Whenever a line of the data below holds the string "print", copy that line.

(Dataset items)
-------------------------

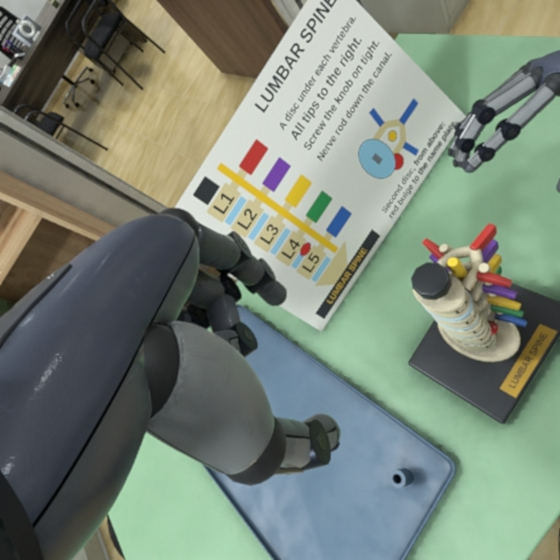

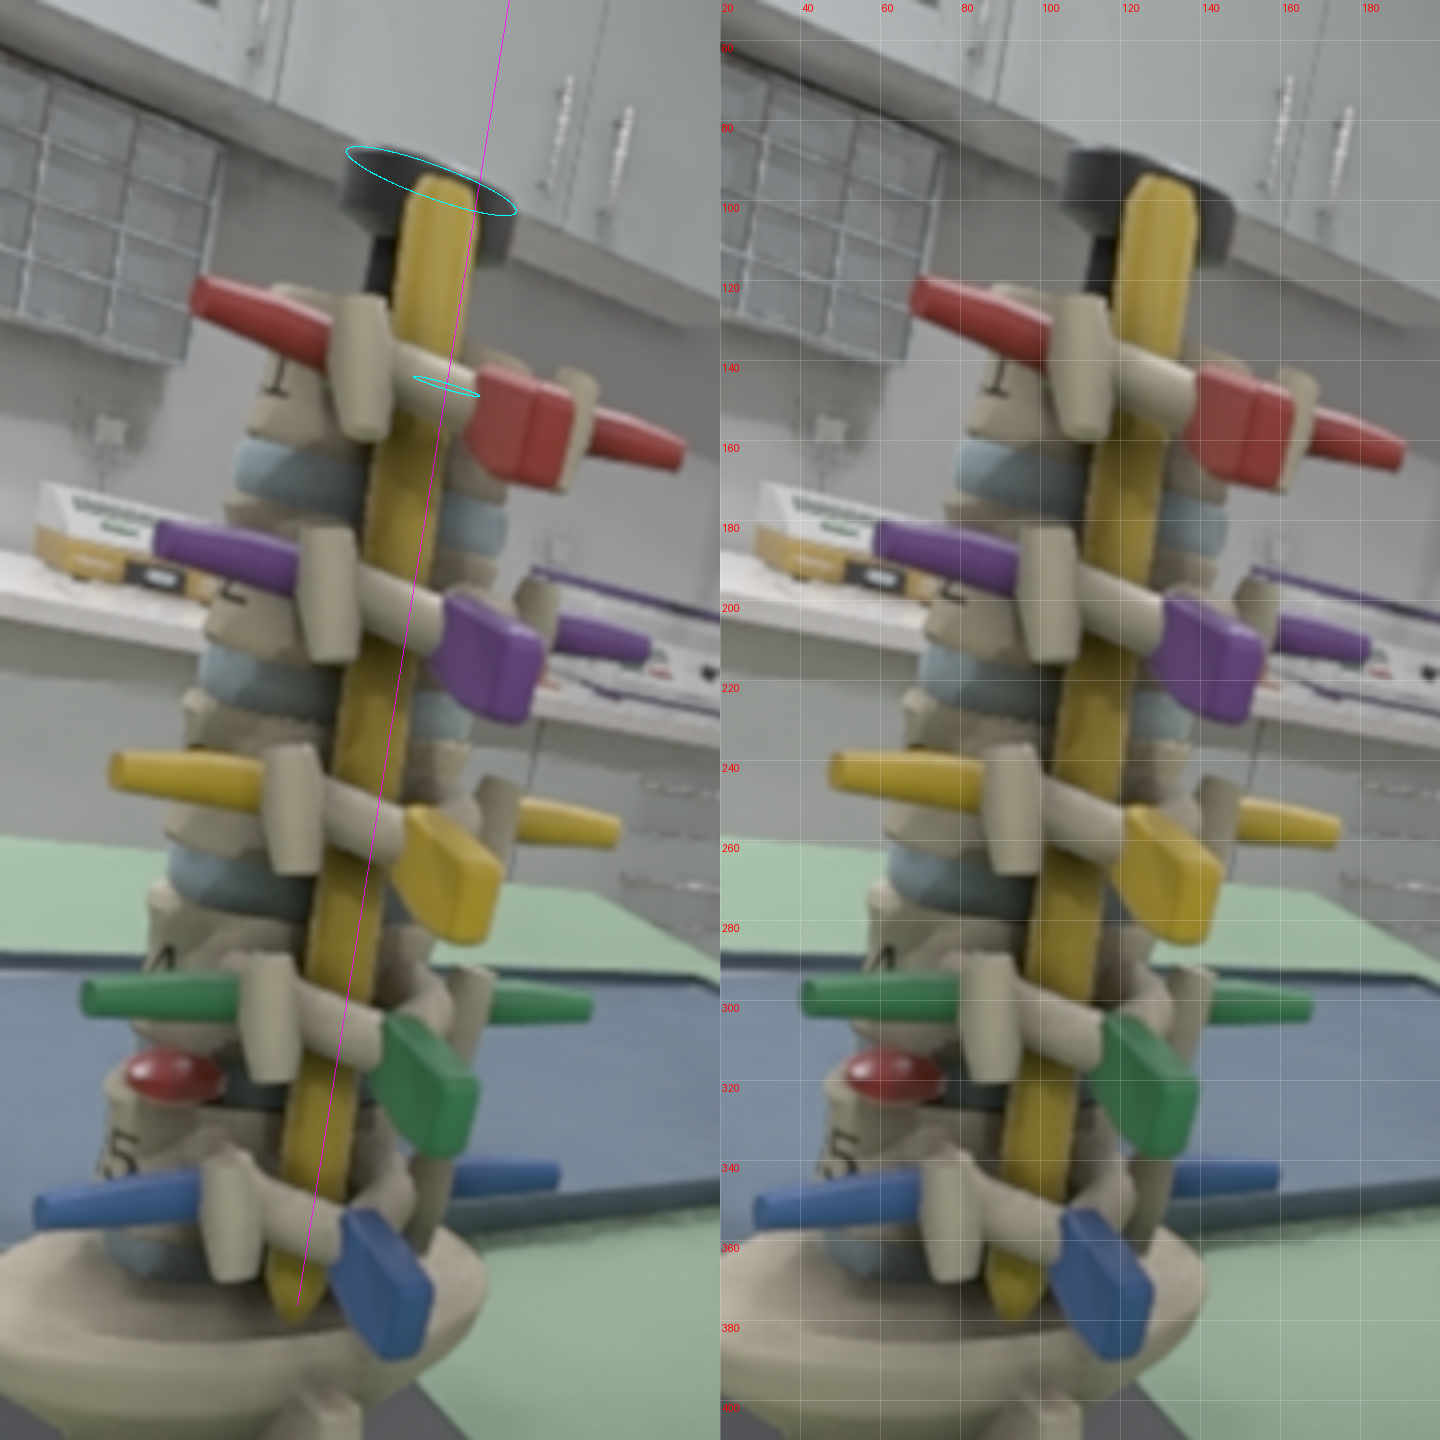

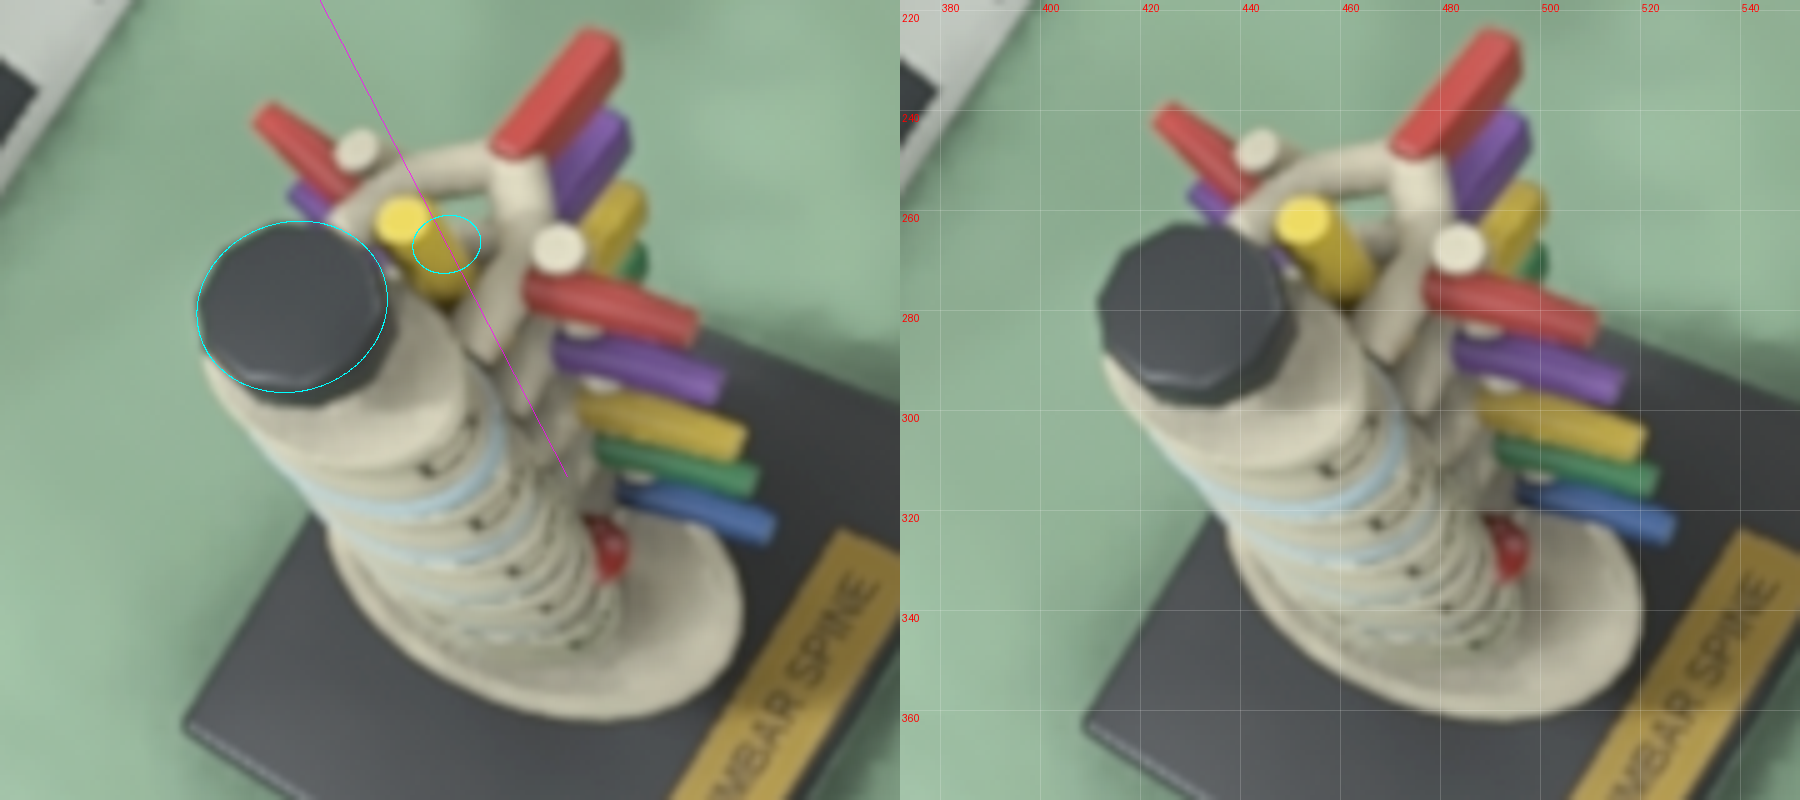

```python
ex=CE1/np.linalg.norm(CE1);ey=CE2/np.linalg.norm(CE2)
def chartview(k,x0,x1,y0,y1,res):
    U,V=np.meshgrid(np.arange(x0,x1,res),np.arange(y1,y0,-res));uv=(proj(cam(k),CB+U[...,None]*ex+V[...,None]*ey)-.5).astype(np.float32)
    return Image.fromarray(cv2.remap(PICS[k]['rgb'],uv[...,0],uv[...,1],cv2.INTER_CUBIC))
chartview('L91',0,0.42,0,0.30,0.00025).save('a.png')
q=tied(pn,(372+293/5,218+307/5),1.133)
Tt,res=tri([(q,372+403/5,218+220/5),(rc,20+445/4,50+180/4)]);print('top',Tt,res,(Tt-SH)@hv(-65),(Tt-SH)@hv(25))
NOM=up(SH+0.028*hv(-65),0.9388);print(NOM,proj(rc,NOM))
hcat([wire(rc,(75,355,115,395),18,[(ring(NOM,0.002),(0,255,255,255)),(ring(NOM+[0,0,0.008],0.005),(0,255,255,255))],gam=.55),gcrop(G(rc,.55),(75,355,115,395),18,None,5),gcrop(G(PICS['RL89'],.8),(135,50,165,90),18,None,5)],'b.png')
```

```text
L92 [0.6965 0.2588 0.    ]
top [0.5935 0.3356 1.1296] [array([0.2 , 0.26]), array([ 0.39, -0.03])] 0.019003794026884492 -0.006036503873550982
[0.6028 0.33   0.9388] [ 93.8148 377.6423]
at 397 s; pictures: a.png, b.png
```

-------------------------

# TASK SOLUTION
Tt,res=tri([(q,372+403/5,218+220/5),(rc,20+445/4,50+180/4)]);print('top',Tt,res,(Tt-SH)@hv(-65),(Tt-SH)@hv(25))
NOM=up(SH+0.028*hv(-65),0.9388);print(NOM,proj(rc,NOM))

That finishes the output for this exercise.